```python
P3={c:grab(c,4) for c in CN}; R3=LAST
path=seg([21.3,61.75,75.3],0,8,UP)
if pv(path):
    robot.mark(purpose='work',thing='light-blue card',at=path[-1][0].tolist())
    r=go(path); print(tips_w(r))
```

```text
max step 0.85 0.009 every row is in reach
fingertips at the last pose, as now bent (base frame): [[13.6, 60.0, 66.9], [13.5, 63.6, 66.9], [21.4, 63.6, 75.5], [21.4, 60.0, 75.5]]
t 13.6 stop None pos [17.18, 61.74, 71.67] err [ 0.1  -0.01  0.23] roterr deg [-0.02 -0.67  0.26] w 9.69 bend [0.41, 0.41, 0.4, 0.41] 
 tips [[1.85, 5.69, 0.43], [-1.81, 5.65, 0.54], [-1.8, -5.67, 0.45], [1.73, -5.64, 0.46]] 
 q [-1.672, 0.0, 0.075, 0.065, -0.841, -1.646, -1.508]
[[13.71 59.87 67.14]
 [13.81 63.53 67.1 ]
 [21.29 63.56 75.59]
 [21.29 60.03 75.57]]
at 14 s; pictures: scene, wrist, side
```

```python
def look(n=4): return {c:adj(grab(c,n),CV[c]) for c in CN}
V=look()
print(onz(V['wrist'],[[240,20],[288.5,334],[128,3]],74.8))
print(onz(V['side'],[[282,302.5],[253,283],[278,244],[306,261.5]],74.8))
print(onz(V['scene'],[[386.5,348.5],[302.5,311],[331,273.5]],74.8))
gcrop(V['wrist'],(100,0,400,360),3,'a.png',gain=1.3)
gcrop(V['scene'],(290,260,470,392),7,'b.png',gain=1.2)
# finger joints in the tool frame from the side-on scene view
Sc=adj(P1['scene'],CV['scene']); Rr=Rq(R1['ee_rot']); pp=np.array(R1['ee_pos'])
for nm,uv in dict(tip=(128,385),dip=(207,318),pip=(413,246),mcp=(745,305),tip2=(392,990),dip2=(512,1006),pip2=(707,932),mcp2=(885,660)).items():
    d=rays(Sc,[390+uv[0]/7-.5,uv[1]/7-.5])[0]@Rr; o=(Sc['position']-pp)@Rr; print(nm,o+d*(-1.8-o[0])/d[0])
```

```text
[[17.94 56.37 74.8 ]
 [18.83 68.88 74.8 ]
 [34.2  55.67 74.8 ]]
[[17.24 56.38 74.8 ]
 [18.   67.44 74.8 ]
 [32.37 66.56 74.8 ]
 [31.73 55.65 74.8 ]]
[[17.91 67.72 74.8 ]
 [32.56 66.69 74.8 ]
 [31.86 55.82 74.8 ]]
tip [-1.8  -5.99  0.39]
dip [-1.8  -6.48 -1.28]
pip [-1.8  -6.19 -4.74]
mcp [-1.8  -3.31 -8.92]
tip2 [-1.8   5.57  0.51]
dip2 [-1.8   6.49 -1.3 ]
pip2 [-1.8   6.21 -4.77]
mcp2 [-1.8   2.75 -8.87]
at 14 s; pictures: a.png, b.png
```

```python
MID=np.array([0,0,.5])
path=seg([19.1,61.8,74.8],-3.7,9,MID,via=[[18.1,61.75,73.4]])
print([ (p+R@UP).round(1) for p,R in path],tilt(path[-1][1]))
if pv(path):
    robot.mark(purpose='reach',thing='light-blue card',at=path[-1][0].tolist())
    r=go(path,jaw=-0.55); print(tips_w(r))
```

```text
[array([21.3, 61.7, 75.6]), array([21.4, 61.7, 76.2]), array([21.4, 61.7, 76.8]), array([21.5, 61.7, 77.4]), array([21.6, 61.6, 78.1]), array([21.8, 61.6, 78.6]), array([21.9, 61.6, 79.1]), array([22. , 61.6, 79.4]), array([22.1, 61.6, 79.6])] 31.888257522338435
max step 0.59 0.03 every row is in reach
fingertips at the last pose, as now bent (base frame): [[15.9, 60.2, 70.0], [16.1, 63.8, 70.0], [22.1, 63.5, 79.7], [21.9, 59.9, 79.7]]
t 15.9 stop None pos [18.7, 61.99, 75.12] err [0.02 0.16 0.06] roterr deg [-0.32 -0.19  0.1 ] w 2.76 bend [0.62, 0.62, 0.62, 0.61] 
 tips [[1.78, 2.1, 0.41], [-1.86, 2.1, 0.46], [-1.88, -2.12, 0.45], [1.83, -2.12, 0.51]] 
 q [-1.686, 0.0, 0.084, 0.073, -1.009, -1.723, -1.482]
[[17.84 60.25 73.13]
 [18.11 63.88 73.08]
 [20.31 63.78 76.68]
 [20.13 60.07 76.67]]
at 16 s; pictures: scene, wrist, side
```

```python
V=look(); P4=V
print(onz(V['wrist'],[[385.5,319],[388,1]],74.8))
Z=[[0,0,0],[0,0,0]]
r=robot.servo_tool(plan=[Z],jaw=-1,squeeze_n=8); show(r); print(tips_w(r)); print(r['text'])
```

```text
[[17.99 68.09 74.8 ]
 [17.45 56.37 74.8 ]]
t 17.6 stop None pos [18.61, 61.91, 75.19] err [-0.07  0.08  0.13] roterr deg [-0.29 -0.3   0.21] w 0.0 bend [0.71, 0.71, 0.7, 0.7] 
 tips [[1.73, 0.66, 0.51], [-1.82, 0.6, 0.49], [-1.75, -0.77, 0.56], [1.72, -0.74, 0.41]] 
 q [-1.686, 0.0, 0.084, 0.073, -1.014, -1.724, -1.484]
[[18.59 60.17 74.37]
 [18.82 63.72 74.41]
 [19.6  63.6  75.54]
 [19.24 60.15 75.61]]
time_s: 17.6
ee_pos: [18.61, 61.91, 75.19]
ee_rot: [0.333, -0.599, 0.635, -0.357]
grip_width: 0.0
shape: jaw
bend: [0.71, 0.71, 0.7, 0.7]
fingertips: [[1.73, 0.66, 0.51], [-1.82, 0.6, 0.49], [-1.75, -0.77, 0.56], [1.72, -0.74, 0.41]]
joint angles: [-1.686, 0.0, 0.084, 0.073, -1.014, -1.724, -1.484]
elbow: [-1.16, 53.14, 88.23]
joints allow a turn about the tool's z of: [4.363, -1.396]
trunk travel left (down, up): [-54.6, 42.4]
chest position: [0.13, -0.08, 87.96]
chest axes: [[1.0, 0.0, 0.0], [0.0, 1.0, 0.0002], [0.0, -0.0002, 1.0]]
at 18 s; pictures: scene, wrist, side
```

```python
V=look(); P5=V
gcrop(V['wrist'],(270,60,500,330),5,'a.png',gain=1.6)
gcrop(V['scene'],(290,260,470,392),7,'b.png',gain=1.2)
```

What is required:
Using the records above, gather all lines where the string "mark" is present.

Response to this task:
    robot.mark(purpose='work',thing='light-blue card',at=path[-1][0].tolist())
    robot.mark(purpose='reach',thing='light-blue card',at=path[-1][0].tolist())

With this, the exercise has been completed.